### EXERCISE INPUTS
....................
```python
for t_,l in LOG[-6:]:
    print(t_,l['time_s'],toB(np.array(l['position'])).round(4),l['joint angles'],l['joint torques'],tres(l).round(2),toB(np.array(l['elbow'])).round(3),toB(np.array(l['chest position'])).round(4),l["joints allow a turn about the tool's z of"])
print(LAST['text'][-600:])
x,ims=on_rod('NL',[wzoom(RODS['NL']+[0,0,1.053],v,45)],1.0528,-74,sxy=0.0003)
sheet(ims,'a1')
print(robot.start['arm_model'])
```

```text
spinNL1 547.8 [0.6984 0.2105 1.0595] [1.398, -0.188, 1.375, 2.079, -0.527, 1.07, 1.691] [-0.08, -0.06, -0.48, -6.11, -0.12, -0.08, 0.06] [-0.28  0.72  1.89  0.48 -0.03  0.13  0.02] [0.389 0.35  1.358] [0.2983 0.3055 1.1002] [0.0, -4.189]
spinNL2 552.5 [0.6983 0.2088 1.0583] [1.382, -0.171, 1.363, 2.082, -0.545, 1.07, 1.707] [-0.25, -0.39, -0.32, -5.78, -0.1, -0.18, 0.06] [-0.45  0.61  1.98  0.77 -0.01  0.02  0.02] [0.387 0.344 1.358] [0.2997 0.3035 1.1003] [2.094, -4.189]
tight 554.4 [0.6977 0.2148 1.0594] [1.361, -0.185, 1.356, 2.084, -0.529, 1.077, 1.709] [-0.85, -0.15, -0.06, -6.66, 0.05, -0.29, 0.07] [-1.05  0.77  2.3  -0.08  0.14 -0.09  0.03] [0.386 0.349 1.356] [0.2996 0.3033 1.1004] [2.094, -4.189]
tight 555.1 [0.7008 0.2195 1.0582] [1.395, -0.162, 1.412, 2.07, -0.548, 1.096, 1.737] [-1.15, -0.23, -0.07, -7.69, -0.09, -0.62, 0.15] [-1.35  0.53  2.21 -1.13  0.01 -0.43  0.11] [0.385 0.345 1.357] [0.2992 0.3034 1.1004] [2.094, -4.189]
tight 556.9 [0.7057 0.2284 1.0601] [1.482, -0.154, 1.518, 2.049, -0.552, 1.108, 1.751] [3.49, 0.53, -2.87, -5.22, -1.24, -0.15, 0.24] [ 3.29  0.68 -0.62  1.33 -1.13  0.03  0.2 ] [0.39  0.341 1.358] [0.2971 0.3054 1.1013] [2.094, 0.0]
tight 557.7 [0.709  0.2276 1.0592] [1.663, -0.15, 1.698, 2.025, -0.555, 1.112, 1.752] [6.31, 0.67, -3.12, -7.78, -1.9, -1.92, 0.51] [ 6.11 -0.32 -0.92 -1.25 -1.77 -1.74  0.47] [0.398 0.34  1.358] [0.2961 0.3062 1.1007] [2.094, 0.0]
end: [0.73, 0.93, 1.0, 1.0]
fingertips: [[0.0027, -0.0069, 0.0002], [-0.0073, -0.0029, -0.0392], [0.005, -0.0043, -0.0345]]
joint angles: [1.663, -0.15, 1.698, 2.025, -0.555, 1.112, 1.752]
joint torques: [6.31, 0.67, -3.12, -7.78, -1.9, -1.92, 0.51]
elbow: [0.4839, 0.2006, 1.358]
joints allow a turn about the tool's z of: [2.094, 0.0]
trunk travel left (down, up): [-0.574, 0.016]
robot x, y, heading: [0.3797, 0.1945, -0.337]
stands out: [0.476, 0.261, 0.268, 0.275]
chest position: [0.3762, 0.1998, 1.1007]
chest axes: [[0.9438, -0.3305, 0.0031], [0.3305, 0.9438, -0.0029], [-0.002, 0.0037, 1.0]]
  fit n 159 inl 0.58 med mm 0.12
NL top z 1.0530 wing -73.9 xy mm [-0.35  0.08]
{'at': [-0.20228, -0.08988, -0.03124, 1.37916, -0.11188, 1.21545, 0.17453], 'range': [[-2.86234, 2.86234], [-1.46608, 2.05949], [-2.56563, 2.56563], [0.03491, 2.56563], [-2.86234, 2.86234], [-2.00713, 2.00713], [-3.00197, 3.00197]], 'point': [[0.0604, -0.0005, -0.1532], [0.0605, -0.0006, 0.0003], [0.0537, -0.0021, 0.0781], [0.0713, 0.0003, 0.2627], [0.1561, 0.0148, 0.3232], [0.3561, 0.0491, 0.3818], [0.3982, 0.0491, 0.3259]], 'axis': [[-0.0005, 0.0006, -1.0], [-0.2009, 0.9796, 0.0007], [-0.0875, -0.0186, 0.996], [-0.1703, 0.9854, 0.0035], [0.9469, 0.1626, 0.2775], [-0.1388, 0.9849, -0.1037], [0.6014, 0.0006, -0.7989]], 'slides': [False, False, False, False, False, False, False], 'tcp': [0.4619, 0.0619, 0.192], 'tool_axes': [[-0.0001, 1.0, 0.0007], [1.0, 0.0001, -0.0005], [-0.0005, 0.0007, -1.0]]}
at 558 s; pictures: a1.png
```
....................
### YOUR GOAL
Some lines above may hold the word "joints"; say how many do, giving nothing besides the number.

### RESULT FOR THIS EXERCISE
2